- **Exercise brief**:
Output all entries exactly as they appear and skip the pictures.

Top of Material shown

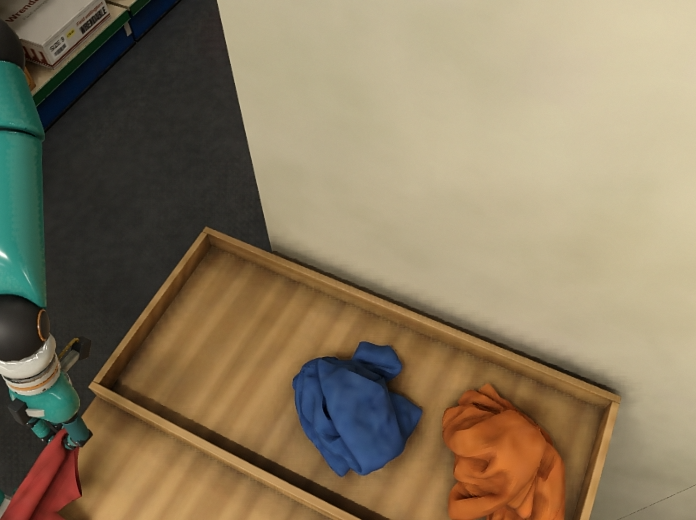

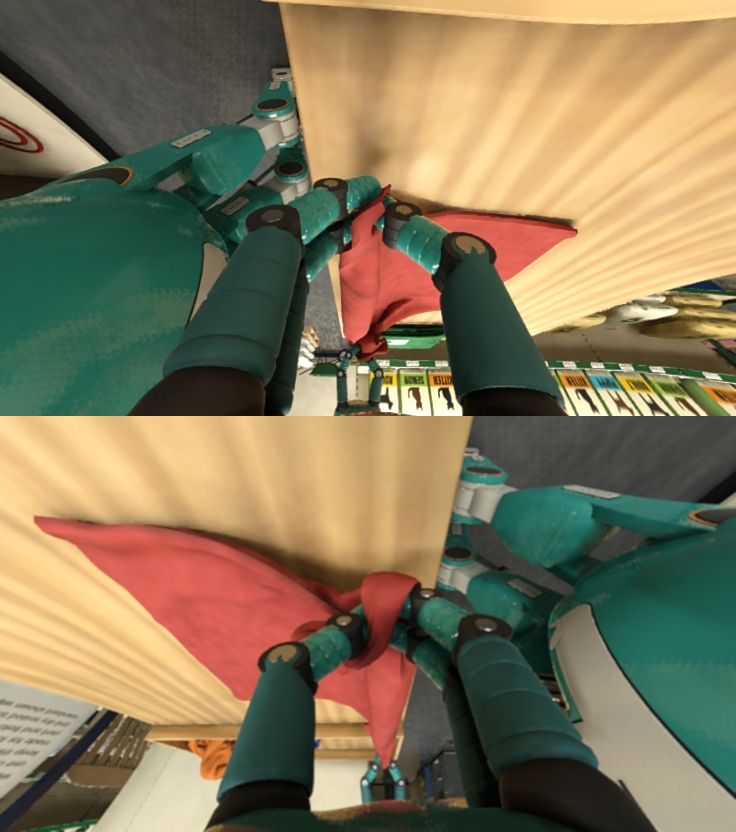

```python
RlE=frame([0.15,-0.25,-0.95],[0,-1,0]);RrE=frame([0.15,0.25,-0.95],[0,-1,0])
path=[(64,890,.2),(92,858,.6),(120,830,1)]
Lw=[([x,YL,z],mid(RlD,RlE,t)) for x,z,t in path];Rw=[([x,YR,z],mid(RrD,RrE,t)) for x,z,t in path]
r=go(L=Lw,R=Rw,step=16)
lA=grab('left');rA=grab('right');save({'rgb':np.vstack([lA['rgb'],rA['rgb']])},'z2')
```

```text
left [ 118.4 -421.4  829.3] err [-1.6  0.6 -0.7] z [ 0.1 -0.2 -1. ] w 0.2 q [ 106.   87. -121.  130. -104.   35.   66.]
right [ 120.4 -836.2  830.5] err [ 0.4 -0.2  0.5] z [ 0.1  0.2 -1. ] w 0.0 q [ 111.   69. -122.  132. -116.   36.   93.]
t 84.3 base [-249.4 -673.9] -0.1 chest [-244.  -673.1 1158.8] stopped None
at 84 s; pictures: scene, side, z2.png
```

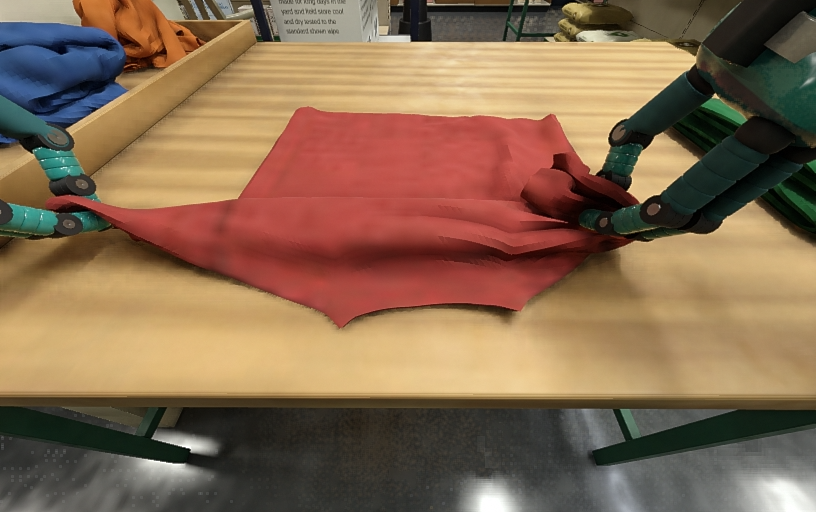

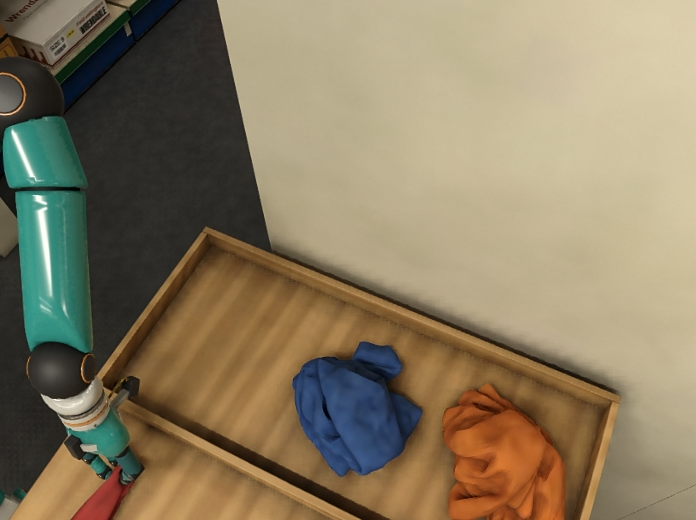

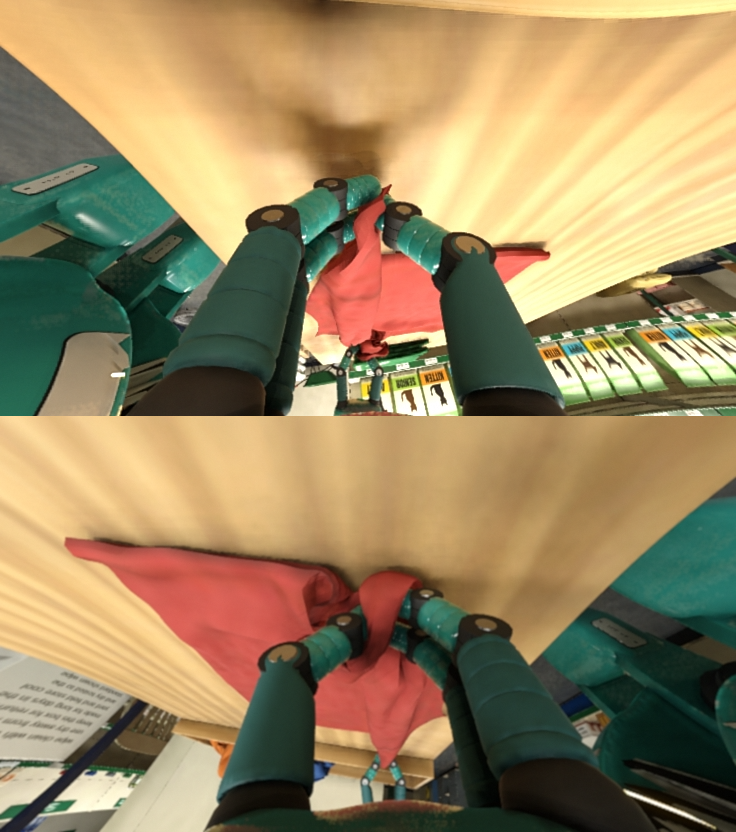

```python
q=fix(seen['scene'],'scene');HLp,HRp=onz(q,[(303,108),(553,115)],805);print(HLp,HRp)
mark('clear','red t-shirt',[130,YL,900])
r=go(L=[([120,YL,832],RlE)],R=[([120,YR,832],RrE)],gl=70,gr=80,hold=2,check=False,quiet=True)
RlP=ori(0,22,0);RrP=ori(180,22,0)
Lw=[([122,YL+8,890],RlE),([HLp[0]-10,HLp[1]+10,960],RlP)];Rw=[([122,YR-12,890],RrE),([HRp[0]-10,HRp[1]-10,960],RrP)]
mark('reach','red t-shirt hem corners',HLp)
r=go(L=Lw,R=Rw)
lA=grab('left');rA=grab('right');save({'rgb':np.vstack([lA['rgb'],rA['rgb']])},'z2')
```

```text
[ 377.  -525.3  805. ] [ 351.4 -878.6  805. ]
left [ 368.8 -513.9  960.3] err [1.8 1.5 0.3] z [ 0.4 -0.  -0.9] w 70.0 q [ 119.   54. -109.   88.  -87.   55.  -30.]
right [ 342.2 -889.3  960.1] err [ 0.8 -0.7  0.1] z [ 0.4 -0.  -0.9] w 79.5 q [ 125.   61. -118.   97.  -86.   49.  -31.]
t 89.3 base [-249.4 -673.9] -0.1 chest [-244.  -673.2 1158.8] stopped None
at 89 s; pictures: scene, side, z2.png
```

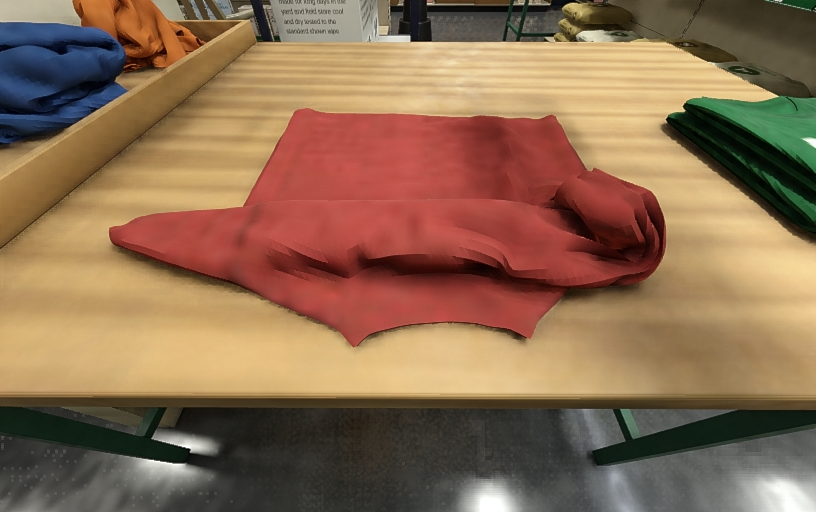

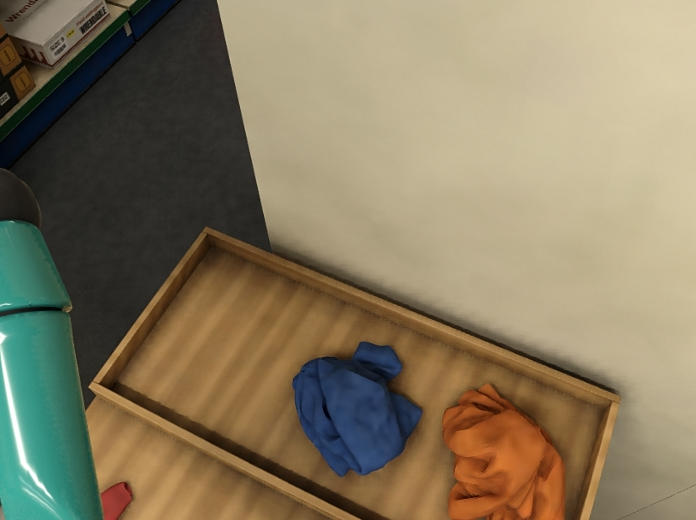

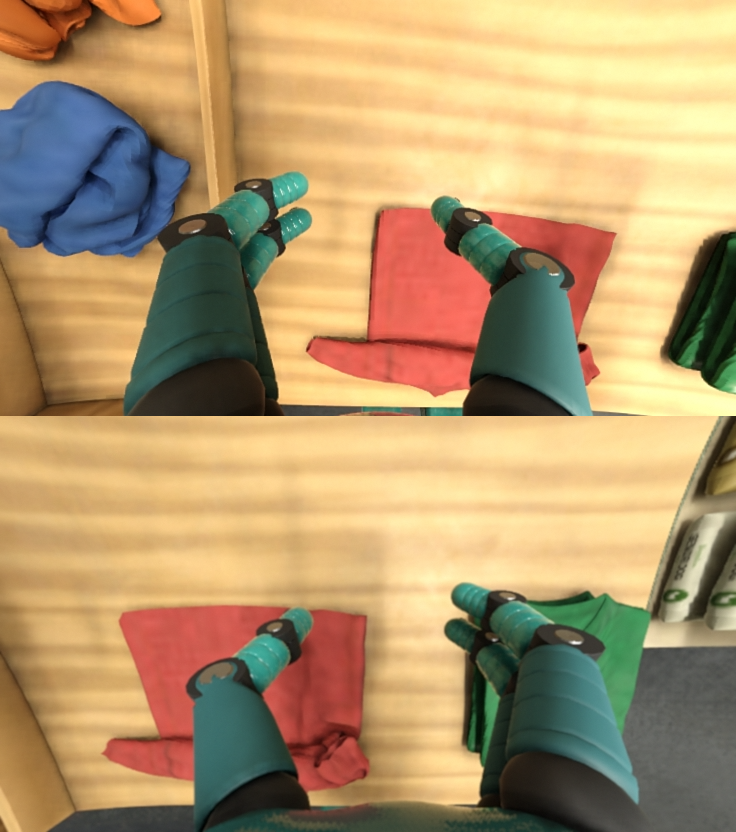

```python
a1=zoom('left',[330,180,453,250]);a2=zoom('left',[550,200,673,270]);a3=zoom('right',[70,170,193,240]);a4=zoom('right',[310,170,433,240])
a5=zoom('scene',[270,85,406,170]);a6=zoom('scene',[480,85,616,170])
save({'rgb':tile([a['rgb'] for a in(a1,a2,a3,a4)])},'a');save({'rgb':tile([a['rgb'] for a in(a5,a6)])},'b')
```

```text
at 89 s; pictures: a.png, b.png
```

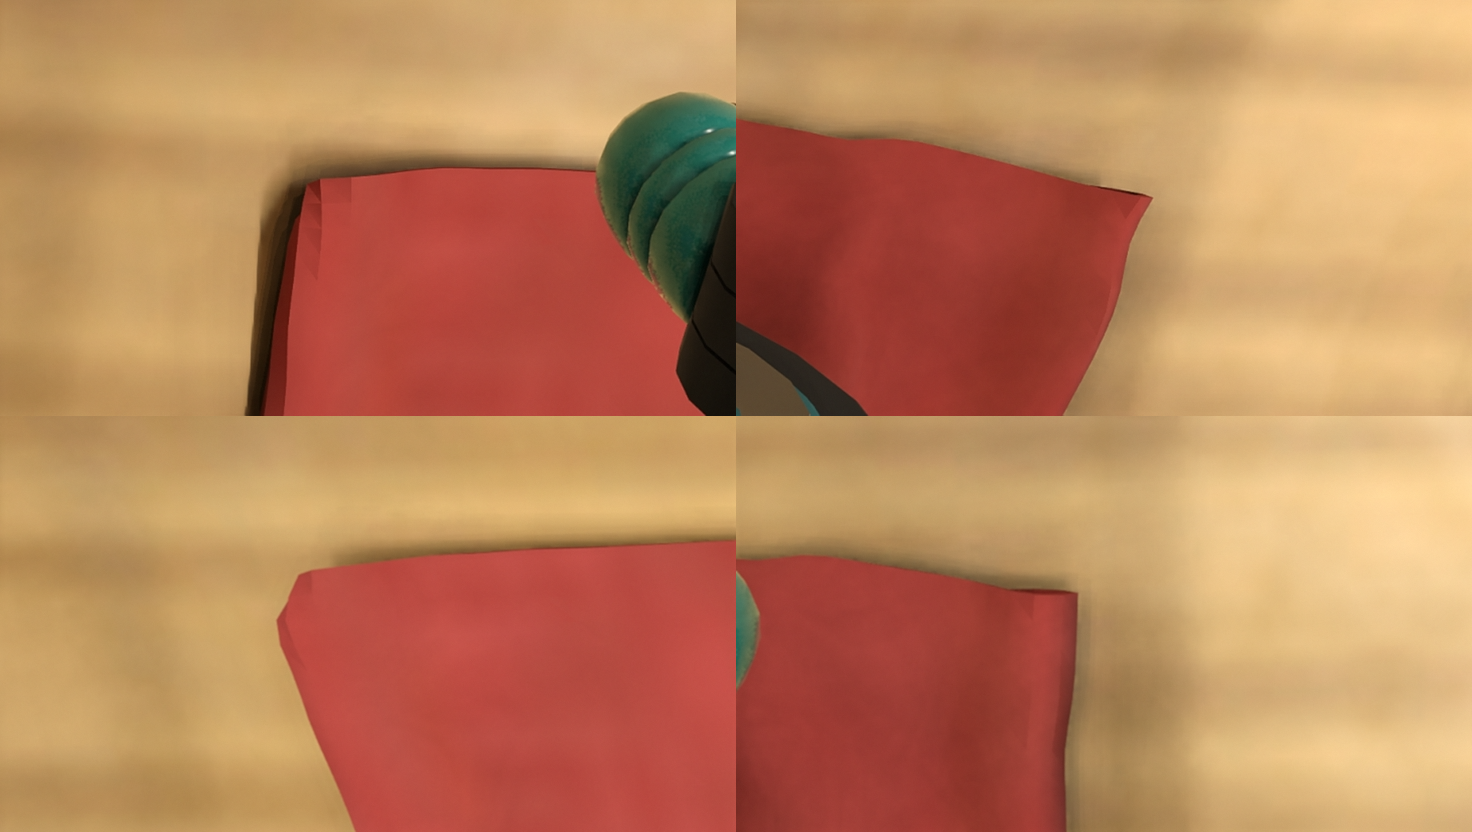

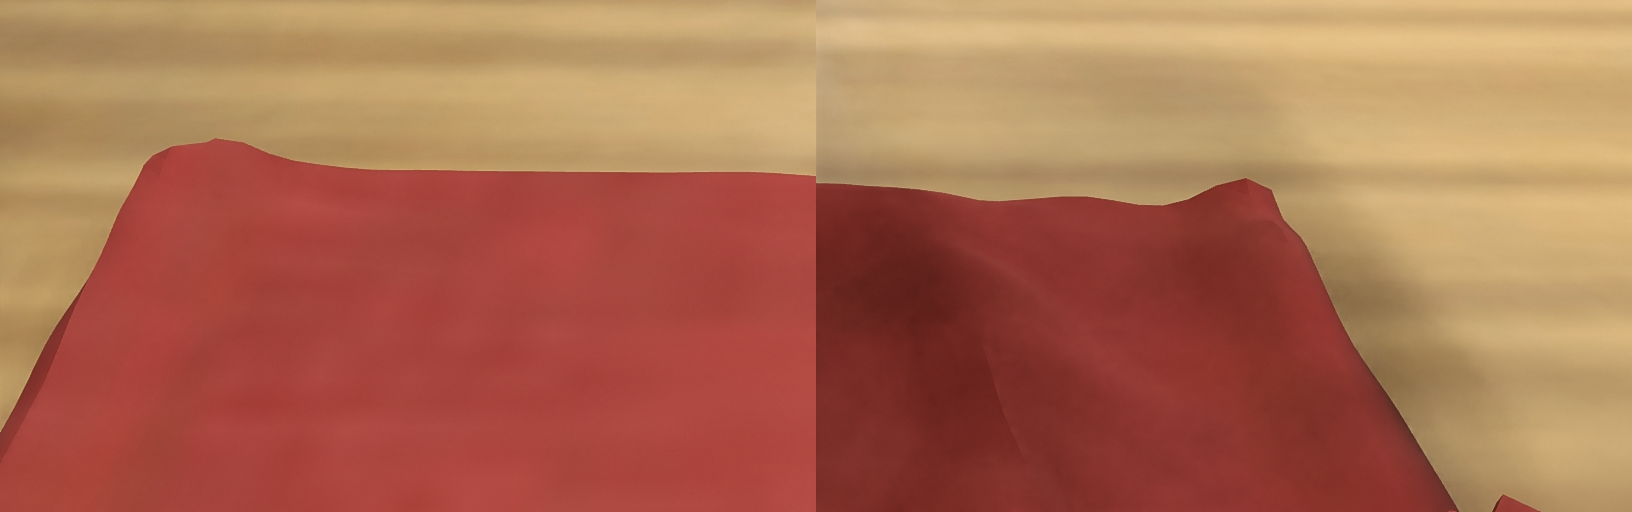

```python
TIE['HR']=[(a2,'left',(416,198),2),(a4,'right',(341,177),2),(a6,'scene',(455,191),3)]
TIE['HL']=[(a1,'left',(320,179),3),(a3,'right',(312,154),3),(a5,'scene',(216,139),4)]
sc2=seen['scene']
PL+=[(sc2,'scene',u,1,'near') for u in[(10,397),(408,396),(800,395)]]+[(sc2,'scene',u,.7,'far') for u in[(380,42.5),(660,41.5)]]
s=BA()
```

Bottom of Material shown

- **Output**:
```python
RlE=frame([0.15,-0.25,-0.95],[0,-1,0]);RrE=frame([0.15,0.25,-0.95],[0,-1,0])
path=[(64,890,.2),(92,858,.6),(120,830,1)]
Lw=[([x,YL,z],mid(RlD,RlE,t)) for x,z,t in path];Rw=[([x,YR,z],mid(RrD,RrE,t)) for x,z,t in path]
r=go(L=Lw,R=Rw,step=16)
lA=grab('left');rA=grab('right');save({'rgb':np.vstack([lA['rgb'],rA['rgb']])},'z2')
```

```text
left [ 118.4 -421.4  829.3] err [-1.6  0.6 -0.7] z [ 0.1 -0.2 -1. ] w 0.2 q [ 106.   87. -121.  130. -104.   35.   66.]
right [ 120.4 -836.2  830.5] err [ 0.4 -0.2  0.5] z [ 0.1  0.2 -1. ] w 0.0 q [ 111.   69. -122.  132. -116.   36.   93.]
t 84.3 base [-249.4 -673.9] -0.1 chest [-244.  -673.1 1158.8] stopped None
at 84 s; pictures: scene, side, z2.png
```




```python
q=fix(seen['scene'],'scene');HLp,HRp=onz(q,[(303,108),(553,115)],805);print(HLp,HRp)
mark('clear','red t-shirt',[130,YL,900])
r=go(L=[([120,YL,832],RlE)],R=[([120,YR,832],RrE)],gl=70,gr=80,hold=2,check=False,quiet=True)
RlP=ori(0,22,0);RrP=ori(180,22,0)
Lw=[([122,YL+8,890],RlE),([HLp[0]-10,HLp[1]+10,960],RlP)];Rw=[([122,YR-12,890],RrE),([HRp[0]-10,HRp[1]-10,960],RrP)]
mark('reach','red t-shirt hem corners',HLp)
r=go(L=Lw,R=Rw)
lA=grab('left');rA=grab('right');save({'rgb':np.vstack([lA['rgb'],rA['rgb']])},'z2')
```

```text
[ 377.  -525.3  805. ] [ 351.4 -878.6  805. ]
left [ 368.8 -513.9  960.3] err [1.8 1.5 0.3] z [ 0.4 -0.  -0.9] w 70.0 q [ 119.   54. -109.   88.  -87.   55.  -30.]
right [ 342.2 -889.3  960.1] err [ 0.8 -0.7  0.1] z [ 0.4 -0.  -0.9] w 79.5 q [ 125.   61. -118.   97.  -86.   49.  -31.]
t 89.3 base [-249.4 -673.9] -0.1 chest [-244.  -673.2 1158.8] stopped None
at 89 s; pictures: scene, side, z2.png
```




```python
a1=zoom('left',[330,180,453,250]);a2=zoom('left',[550,200,673,270]);a3=zoom('right',[70,170,193,240]);a4=zoom('right',[310,170,433,240])
a5=zoom('scene',[270,85,406,170]);a6=zoom('scene',[480,85,616,170])
save({'rgb':tile([a['rgb'] for a in(a1,a2,a3,a4)])},'a');save({'rgb':tile([a['rgb'] for a in(a5,a6)])},'b')
```

```text
at 89 s; pictures: a.png, b.png
```



```python
TIE['HR']=[(a2,'left',(416,198),2),(a4,'right',(341,177),2),(a6,'scene',(455,191),3)]
TIE['HL']=[(a1,'left',(320,179),3),(a3,'right',(312,154),3),(a5,'scene',(216,139),4)]
sc2=seen['scene']
PL+=[(sc2,'scene',u,1,'near') for u in[(10,397),(408,396),(800,395)]]+[(sc2,'scene',u,.7,'far') for u in[(380,42.5),(660,41.5)]]
s=BA()
```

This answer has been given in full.